O futuro possível: a incrível experiência da Nasa sobre a vida em Marte
Em ambiente que simula superfície do planeta, astronautas estaram condições para explorá-lo em segurança daqui a duas décadas
Na primeira metade do século XIX, antes da era espacial, reputados cientistas popularizaram a ideia da existência de canais em Marte, sugerindo a presença de água e até de vida inteligente no planeta. E por que não? Os possíveis seres extraterrestres eram chamados de marcianos. Não demorou para que o engano geológico fosse percebido, já que as linhas escuras observadas eram apenas reflexos de imperfeições das lentes do telescópio. A possibilidade, porém, virou semente na imaginação de escritores como H.G. Wells, de A Guerra dos Mundos, e posteriormente de agências espaciais empenhadas em desbravar o nosso vizinho de sistema solar. Marte, depois da Lua, é natural, virou ímã de interesse da humanidade.
Em preparação para as primeiras viagens, planejadas para a década de 2030, a Nasa acaba de encerrar a fase inicial de um experimento que durou exatos 378 dias, com o intuito de simular uma missão humana naquelas bandas do cosmo. Durante esse tempo, quatro astronautas — a comandante Kelly Haston, o engenheiro Ross Brockwell, o médico Nathan Jones e a microbiologista Anca Selariu — fizeram parte do projeto Chapea (sigla em inglês para Análogo de Exploração de Saúde e Desempenho da Tripulação) e enfrentaram os desafios de uma missão tripulada no planeta vermelho — só que aqui mesmo, na Terra. Isolados em uma casa de 150 metros quadrados no Centro Espacial Johnson, em Houston, eles foram meticulosamente monitorados ao longo do teste. Entre distanciamento social, suprimentos limitados, silêncios de comunicação com a base e o desafio de semear a própria comida, o principal objetivo dessa etapa inaugural foi investigar como a alimentação restrita afetaria o desempenho dos tripulantes. “Devemos utilizar os recursos na mesma velocidade em que eles se renovam e produzir resíduos na mesma velocidade em que podem ser transformados em novos recursos”, disse Brockwell ao deixar a casa.
O desenvolvimento de tecnologias que permitam a plantação de nutrientes no terreno inóspito de Marte é uma das grandes ambições dos cientistas — aliás, a Empresa Brasileira de Pesquisa Agropecuária (Embrapa), em parceria com a Agência Espacial Brasileira, dedica-se ao tema com afinco e respeito entre seus pares internacionais. “O transporte de 1 quilo de carga para Marte custaria em torno de 1 milhão de dólares”, diz Douglas Galante, astrônomo do Núcleo de Pesquisa em Astrobiologia da Universidade de São Paulo (USP). “Seria inviável, portanto, levar alimento suficiente para um ano.”
Como a tripulação não queria só comida, mas também rir, chorar e viver, um outro capítulo fundamental foi o do estudo comportamental.

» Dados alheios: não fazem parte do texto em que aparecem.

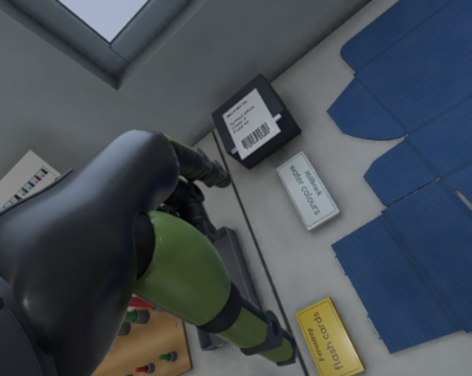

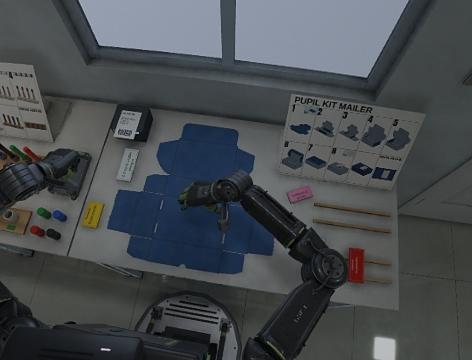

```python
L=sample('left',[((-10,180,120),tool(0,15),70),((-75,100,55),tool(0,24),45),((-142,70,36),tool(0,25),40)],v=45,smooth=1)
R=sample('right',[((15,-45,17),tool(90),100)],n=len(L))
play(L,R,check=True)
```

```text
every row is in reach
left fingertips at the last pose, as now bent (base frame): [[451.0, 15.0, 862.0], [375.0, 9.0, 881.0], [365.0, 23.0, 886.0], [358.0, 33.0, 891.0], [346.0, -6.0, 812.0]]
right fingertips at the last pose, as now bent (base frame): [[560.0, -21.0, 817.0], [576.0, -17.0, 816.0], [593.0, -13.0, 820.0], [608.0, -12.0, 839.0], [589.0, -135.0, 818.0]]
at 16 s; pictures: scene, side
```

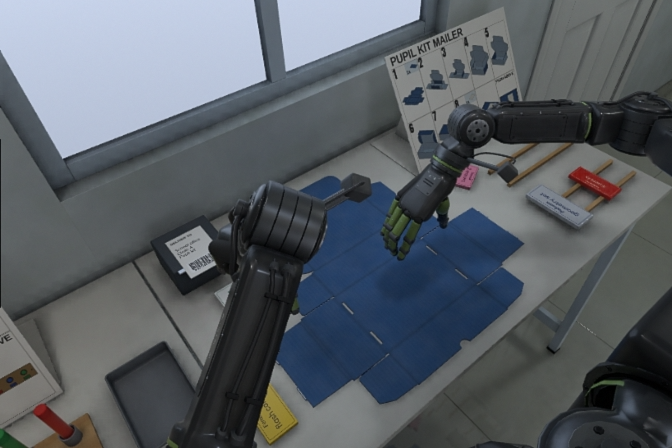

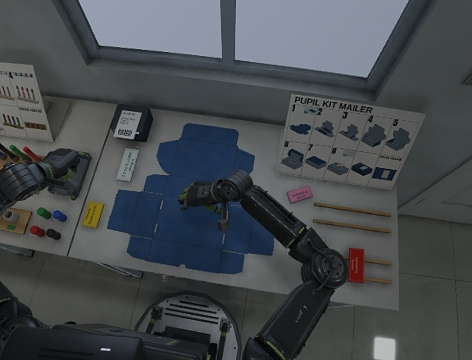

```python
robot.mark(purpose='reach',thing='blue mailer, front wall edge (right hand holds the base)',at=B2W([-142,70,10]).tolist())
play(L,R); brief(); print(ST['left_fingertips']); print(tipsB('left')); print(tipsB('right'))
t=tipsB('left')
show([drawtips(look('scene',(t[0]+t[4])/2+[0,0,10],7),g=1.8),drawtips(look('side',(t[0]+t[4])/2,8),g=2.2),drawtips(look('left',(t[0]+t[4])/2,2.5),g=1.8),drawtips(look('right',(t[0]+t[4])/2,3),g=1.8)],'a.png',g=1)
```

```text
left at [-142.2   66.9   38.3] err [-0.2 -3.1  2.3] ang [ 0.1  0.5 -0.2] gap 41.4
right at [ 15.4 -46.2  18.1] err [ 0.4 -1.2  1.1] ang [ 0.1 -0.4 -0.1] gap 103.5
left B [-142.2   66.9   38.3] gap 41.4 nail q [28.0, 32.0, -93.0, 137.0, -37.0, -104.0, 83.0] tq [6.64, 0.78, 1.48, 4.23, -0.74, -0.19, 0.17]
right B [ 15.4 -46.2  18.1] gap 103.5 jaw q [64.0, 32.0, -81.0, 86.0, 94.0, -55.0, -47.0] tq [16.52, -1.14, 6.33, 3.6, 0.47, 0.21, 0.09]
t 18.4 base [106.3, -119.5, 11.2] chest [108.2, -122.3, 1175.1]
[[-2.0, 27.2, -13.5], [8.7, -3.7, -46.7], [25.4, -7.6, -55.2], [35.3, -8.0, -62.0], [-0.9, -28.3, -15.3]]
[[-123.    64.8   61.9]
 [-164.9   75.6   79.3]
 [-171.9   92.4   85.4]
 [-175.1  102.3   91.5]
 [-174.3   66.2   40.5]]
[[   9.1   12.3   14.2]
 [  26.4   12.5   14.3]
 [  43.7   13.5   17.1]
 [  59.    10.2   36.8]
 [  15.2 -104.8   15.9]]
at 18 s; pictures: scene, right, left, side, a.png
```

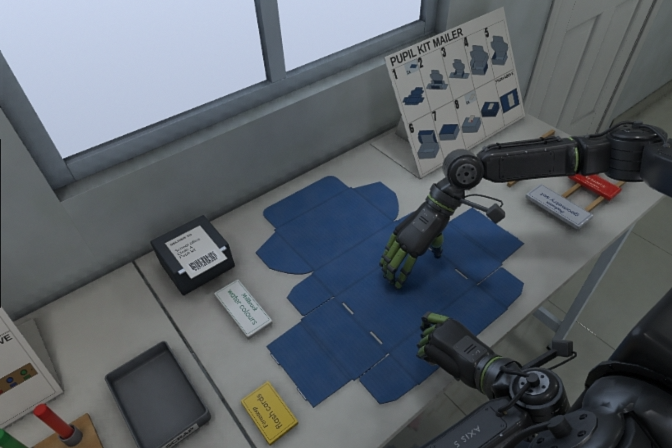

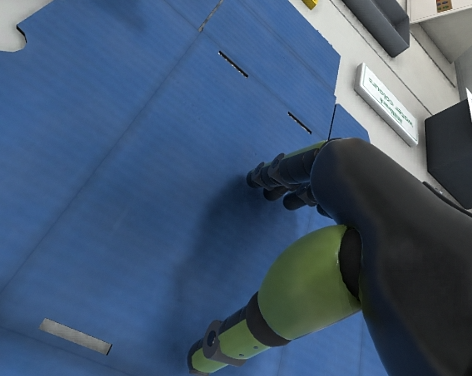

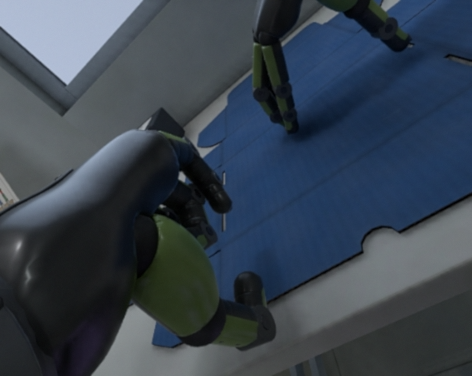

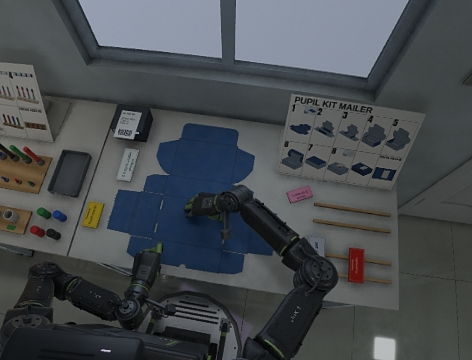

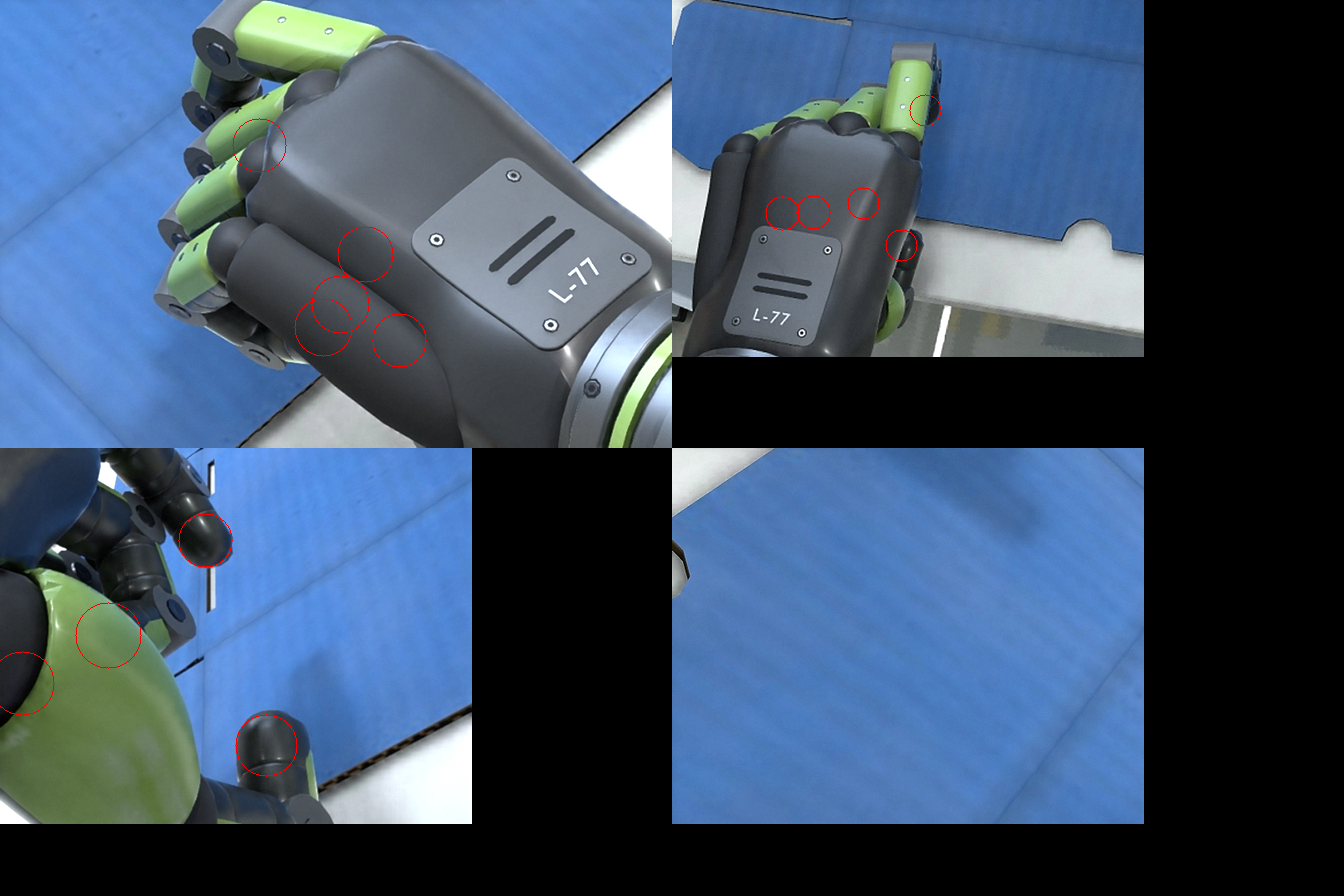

No passado, projetos semelhantes foram interrompidos por conflitos entre os participantes. Saber como se relacionam os seres humanos, enfim, é vital. Se um dia chegarmos lá, apenas as viagens, de ida e de volta, consumiriam cerca de nove meses cada — sem direito a fugir para espairecer. Portanto, é essencial entender como diferentes perfis respondem a tamanho estresse.
Nos próximos três anos, duas outras etapas do Chapea serão realizadas no mesmo centro para avaliar outros aspectos da missão e revelar dificuldades ainda não contempladas. Enquanto isso, outros esforços estão em andamento. Nasa e SpaceX, por exemplo, trabalham para projetar os foguetes mais poderosos já construídos, ao mesmo tempo que robôs como o Perseverance pesquisam recursos no solo de lá. Cientistas de vários países desenvolvem tecnologias de reciclagem de ar, proteção contra radiação, produção eficiente de combustíveis, purificação de água e aproveitamento de rejeitos humanos.
O sonho é rubro, pôr os pés na vermelhidão, como há mais de cinquenta anos a ambição era lunar, mas é tudo atalho para melhorar a vida na Terra. Convém não esquecer os desafios que temos por aqui — entre fome, violência e mudanças climáticas. Anca Selariu, uma das duas mulheres da trupe isolada na simulação, resumiu a beleza da ideia. “Por que ir para Marte?”, indagou, ao deixar o confinamento. “Porque é possível. Porque o espaço pode nos unir e trazer o que temos de melhor.” Partiu Marte.